Sainsbury’s (the UK’s second-largest grocer) is looking to merge its operations with Asda (the third-largest) in order to better compete against not just Tesco (the largest), but also discounters like Aldi and Lidl that have taken the UK (nay, the world?) by storm.
Asda, significantly, is owned by American giant Walmart. As Walmart has already retrenched from some of its sprawling global business in order to focus on competing against Amazon in the US, selling its 600 Asda stores in Britain makes sense.
Why should I care?
For markets: Sainsbury’s shares moved up a shelf.

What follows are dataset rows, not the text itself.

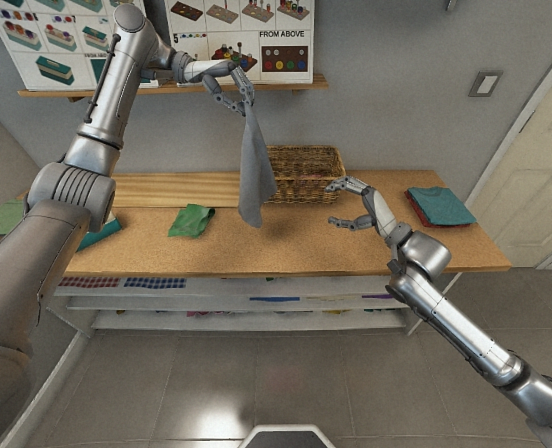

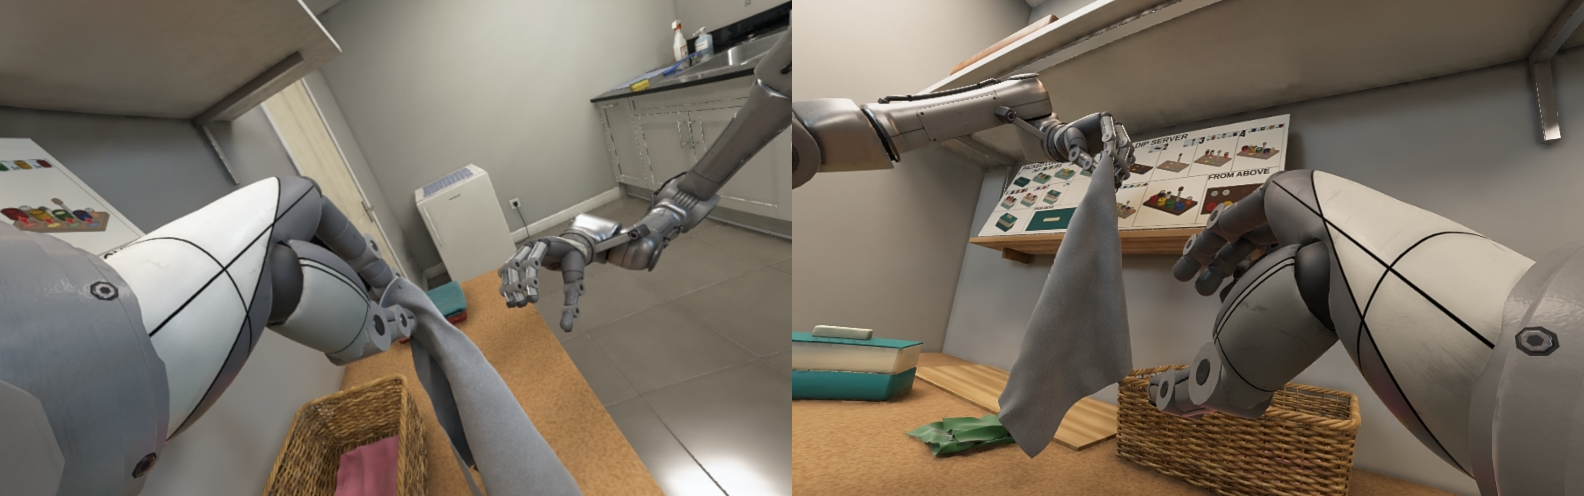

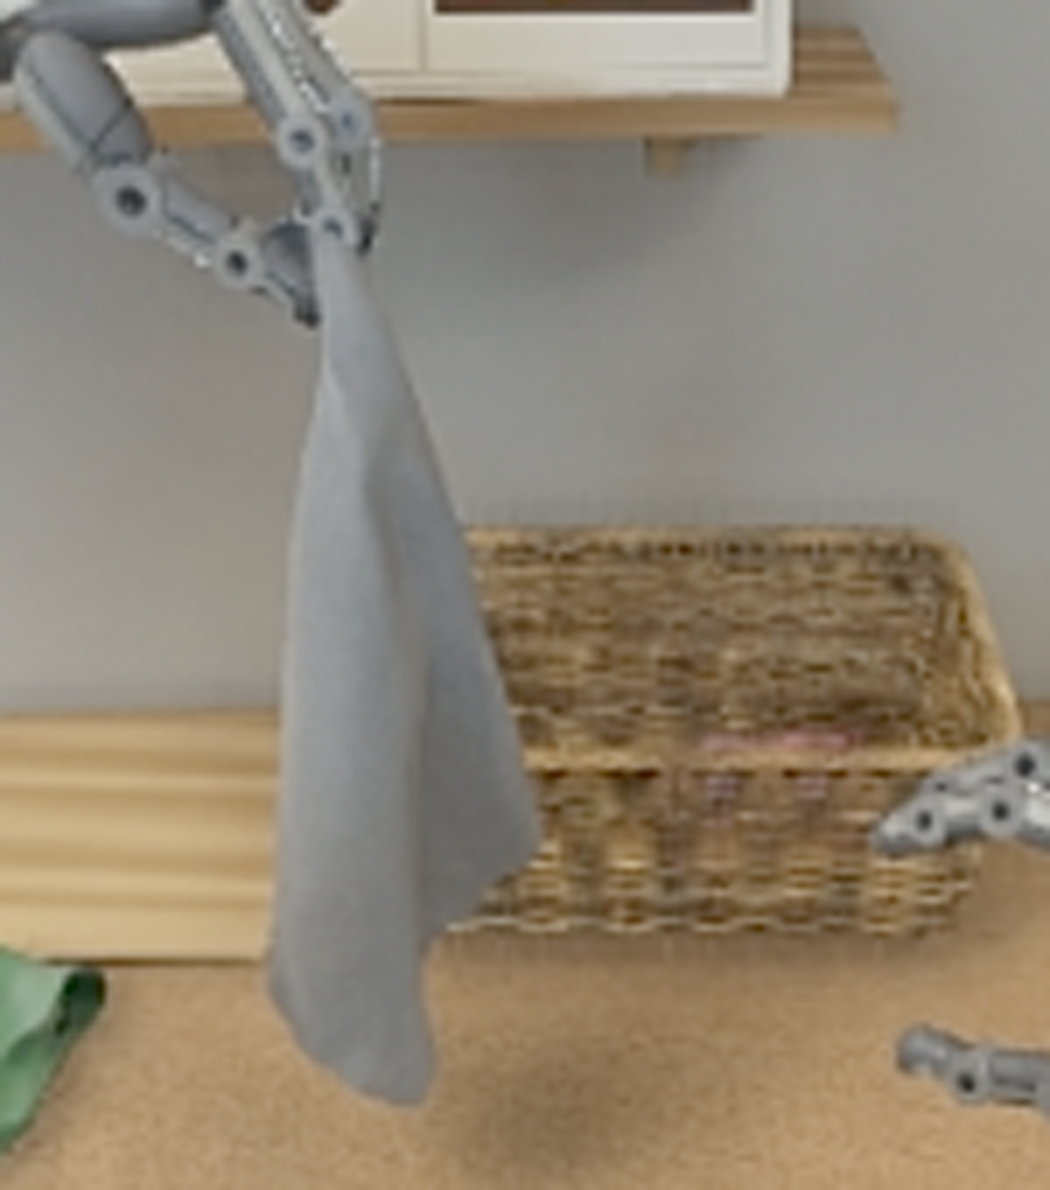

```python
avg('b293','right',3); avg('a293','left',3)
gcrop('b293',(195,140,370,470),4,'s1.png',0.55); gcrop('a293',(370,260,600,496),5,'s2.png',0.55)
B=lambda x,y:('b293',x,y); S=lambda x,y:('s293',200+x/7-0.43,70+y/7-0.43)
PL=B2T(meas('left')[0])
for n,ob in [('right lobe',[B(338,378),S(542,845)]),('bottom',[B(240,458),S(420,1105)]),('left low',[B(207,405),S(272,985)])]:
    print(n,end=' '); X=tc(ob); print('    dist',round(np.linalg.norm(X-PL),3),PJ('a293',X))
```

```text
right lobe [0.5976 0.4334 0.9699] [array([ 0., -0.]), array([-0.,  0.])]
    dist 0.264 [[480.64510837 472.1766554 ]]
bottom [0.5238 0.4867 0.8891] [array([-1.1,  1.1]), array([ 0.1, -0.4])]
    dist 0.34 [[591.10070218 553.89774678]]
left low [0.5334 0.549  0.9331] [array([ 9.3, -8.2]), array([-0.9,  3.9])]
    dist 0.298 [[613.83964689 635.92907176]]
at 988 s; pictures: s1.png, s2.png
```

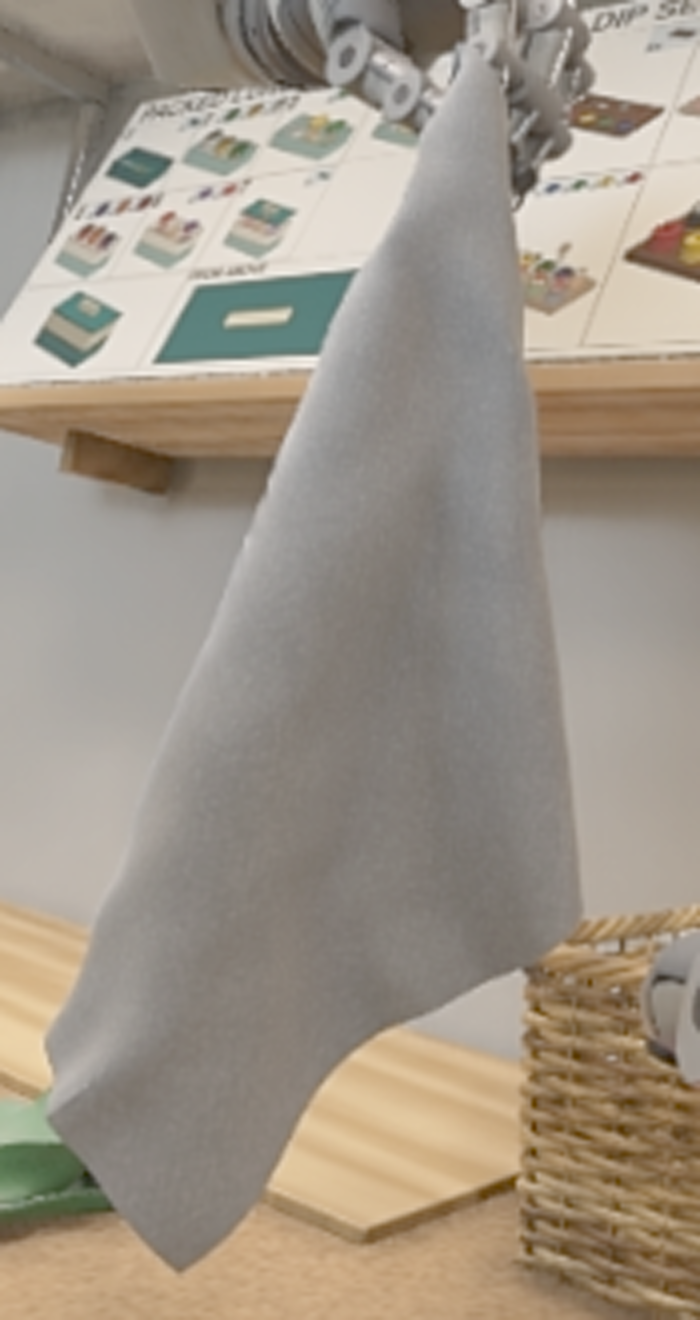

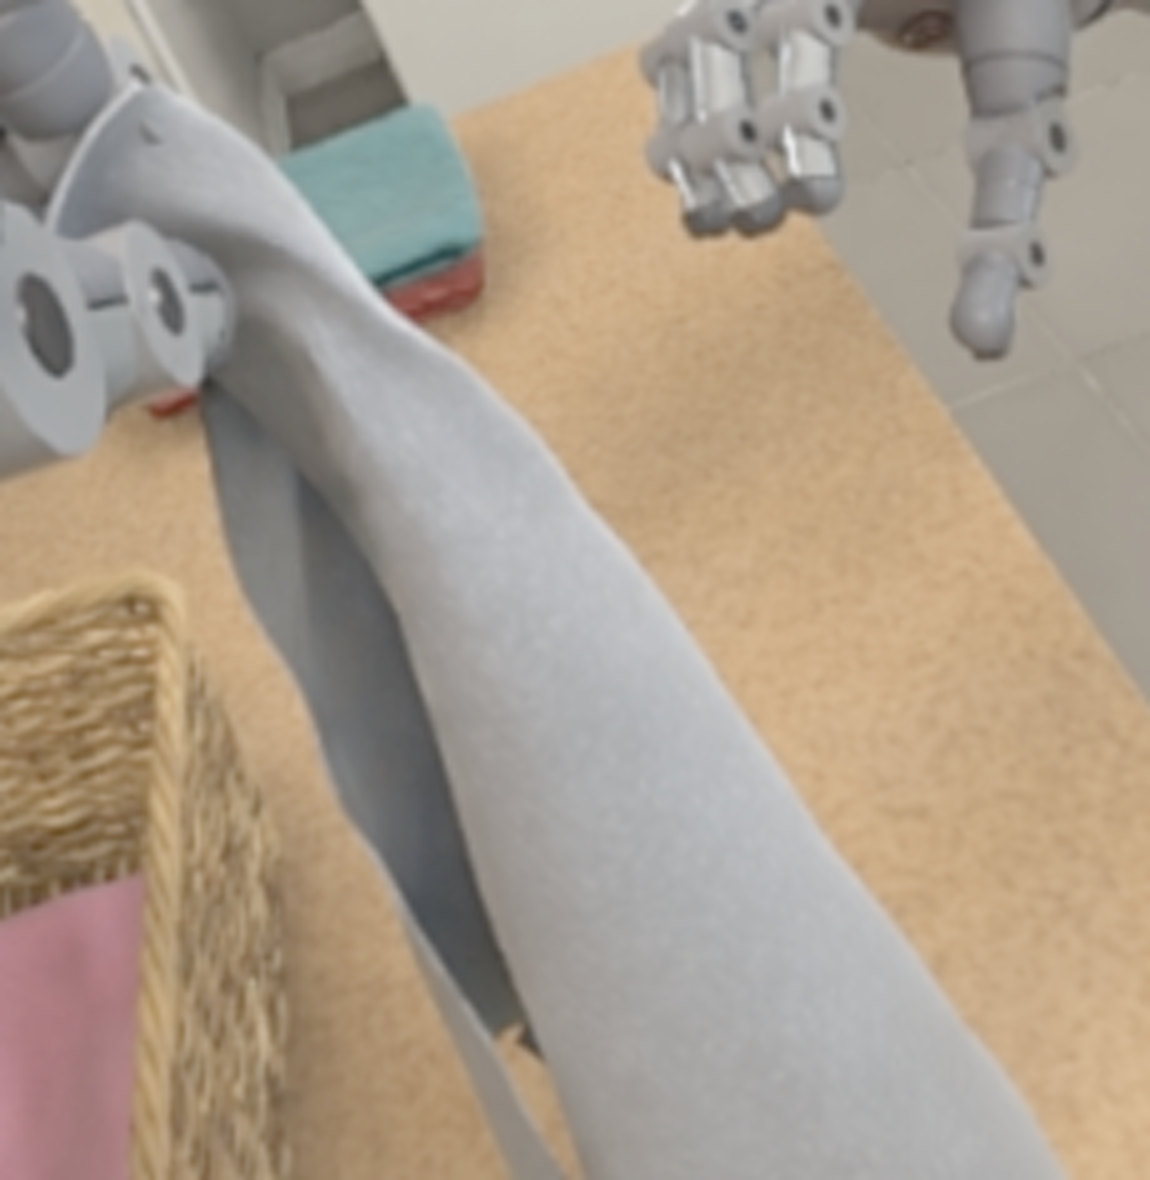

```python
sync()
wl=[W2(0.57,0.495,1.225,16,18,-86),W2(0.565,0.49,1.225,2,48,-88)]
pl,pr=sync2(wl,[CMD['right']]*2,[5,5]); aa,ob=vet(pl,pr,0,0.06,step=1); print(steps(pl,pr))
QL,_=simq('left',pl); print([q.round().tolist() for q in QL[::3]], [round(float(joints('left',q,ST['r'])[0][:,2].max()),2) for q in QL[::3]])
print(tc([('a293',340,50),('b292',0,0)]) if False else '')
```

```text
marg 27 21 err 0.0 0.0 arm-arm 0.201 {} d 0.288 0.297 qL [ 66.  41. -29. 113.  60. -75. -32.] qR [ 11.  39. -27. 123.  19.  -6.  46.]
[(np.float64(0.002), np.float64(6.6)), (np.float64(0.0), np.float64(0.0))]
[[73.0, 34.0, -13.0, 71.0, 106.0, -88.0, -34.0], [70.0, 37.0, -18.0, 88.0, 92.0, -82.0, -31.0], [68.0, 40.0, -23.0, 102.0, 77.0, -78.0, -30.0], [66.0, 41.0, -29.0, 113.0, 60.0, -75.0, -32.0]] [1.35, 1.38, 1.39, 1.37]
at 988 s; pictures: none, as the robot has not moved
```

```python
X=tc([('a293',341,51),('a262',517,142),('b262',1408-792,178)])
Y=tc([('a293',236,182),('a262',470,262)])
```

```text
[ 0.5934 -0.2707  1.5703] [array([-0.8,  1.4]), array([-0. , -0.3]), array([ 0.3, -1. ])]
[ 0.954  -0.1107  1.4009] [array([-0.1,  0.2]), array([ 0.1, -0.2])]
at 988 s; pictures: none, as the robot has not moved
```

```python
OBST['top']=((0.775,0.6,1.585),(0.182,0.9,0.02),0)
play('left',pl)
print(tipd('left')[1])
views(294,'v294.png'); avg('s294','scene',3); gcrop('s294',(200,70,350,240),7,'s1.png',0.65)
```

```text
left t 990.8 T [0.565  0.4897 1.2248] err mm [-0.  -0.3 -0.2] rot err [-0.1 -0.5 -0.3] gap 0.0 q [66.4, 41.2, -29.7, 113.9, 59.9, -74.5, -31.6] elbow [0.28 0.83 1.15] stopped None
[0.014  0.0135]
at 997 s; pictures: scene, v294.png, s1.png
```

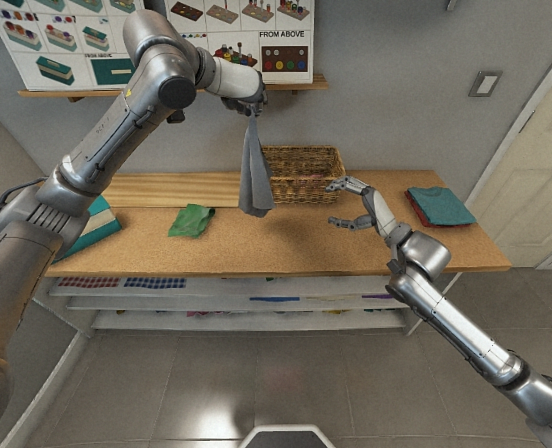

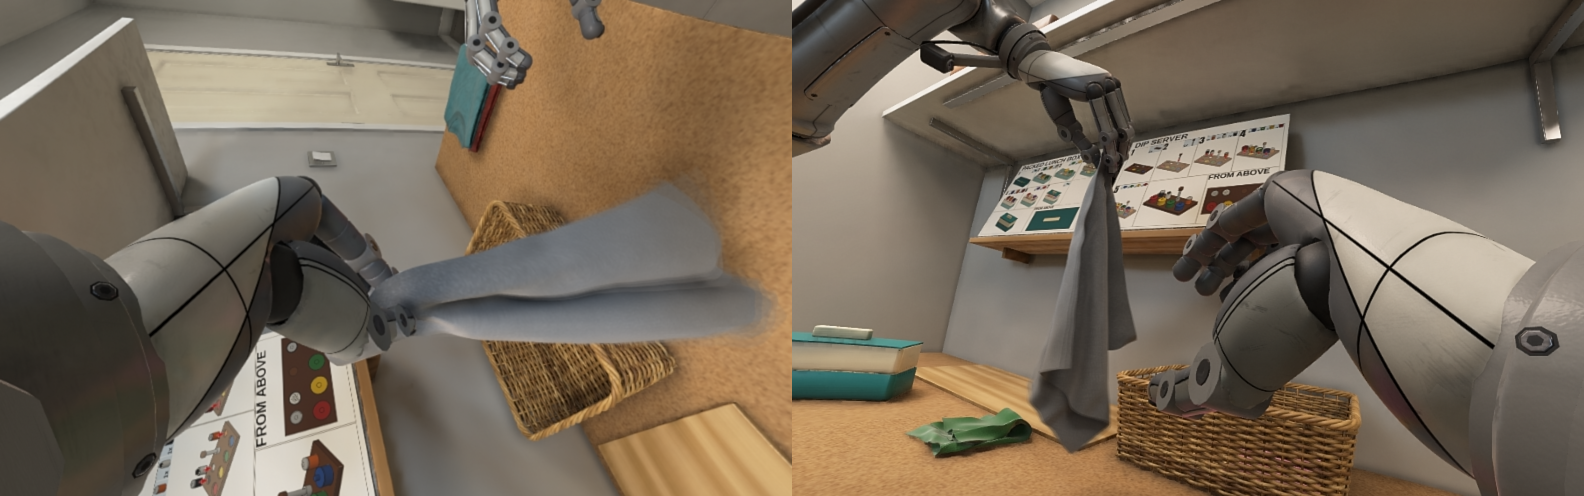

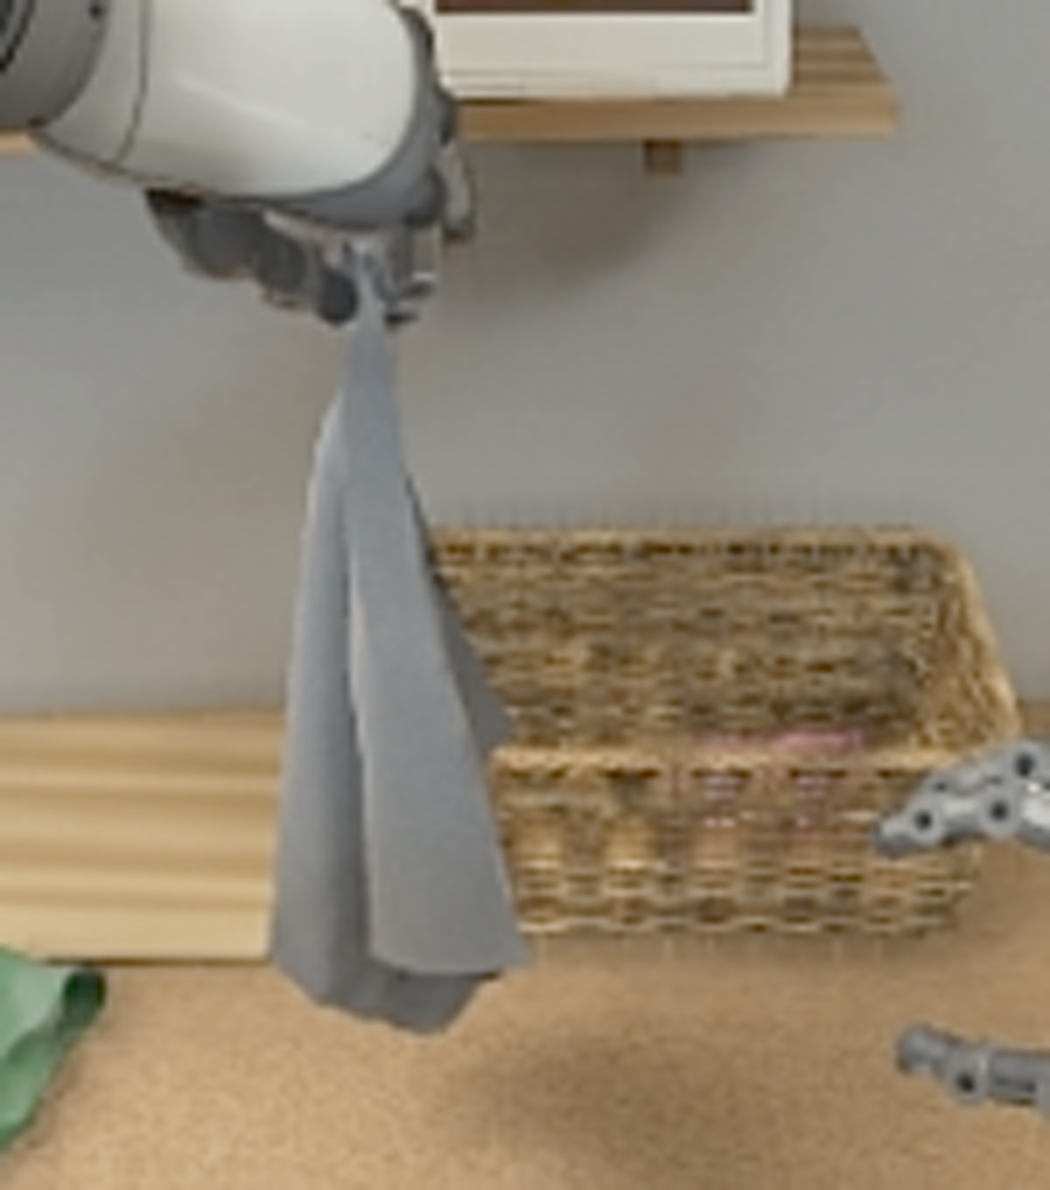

Under the terms of the deal, Sainsbury’s will pay Walmart around $4 billion in cash while also making it the biggest shareholder in the combined company (which, while retaining the separate supermarket brands, would eclipse Tesco as the UK market leader). Although the deal will likely be reviewed by UK competition authorities – not least because of valid concerns about supermarket suppliers being squeezed – investors got excited, sending up shares in much-maligned Sainsbury’s by 20% on Monday morning.
The bigger picture: Supermarket operators are being hit by an unfortunate confluence of events.
The cost of importing stuff into Britain – and grocers import a lot – has increased as the pound has fallen in value. Higher costs mean grocery chains want to raise prices, but tough competition with discounters means they also need to be cheap enough to lure in customers. Grocers’ margins (a.k.a. the gaps between what they buy stuff for and what they sell it for) are thus under extreme pressure: profits earned by UK grocers like Tesco have halved in the past three years.